Yes, a certain percentage of them have this attitude. You don't want referrals from these practices.
After you don't prescribe to 2-3 new referrals, they usually get the hint.
I actually had a partner at my current practice tell me that some "PCPs were complaining about you" and they were "getting complaints about how I was treating patients". They wanted to know "what is up with myself as a doctor and why I was upsetting some referral source PCPs", basically insinuating im a bad person or hostile towards patients. I was told these PCPs are "caring physicians who have genuine concerns about their patients".
My partner asked me if i was "feeling ok or something was going on in my life" implying I was being rude or mistreating the patients due to stress or some other issue.

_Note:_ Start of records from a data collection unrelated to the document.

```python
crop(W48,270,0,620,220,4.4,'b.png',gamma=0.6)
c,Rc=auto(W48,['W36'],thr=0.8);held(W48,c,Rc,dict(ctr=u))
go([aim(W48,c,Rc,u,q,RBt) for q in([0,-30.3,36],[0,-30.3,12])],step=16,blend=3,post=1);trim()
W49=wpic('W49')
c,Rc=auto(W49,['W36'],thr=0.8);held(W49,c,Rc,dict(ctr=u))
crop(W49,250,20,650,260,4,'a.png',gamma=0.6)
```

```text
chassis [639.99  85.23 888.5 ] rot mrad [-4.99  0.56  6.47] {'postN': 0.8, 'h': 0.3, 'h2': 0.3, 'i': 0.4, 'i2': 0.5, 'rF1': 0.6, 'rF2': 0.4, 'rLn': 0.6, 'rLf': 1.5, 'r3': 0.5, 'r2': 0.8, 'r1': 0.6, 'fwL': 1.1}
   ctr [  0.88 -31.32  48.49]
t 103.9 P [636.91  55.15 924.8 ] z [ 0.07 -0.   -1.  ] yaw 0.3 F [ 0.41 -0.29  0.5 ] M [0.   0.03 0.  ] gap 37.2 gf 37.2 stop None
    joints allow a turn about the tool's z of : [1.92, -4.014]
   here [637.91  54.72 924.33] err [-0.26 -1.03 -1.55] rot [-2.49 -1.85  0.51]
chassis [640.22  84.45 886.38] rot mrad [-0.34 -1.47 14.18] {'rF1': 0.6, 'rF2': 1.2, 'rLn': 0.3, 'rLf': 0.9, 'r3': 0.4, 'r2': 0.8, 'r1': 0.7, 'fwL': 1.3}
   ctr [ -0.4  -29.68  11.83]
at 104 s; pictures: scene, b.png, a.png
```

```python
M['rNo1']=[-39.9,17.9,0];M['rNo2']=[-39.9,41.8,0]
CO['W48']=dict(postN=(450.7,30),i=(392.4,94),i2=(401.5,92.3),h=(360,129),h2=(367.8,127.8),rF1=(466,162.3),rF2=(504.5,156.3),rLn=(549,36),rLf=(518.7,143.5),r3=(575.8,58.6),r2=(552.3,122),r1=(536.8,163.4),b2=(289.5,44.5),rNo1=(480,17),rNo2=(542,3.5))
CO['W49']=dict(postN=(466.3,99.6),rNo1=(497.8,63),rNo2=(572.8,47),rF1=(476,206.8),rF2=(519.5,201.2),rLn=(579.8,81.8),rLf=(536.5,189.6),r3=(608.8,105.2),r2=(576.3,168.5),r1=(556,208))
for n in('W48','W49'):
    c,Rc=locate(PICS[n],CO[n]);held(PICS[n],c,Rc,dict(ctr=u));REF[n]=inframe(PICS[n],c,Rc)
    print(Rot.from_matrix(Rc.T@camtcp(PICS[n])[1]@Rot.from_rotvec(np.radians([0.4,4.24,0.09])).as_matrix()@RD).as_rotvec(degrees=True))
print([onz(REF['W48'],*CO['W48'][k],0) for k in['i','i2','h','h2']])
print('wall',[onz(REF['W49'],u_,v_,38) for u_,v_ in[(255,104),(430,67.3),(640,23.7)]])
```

So I told my partner to run the numbers for the complaints.
I said to him let me know the patients that are NOT narcotic medication issues or not wanting disability issues that are complaining. If you can find a decent amount of those patients, I will be happy to admit my fault and decide ways to fix my interpersonal skills or other aspects to improve patient relations.
Sure enough, the complaints were basically ALL from narcotic using patients I had dramatically cut or eliminated from opioids due to misuse/poor UDS/doc shopping/failed behavorial assessment.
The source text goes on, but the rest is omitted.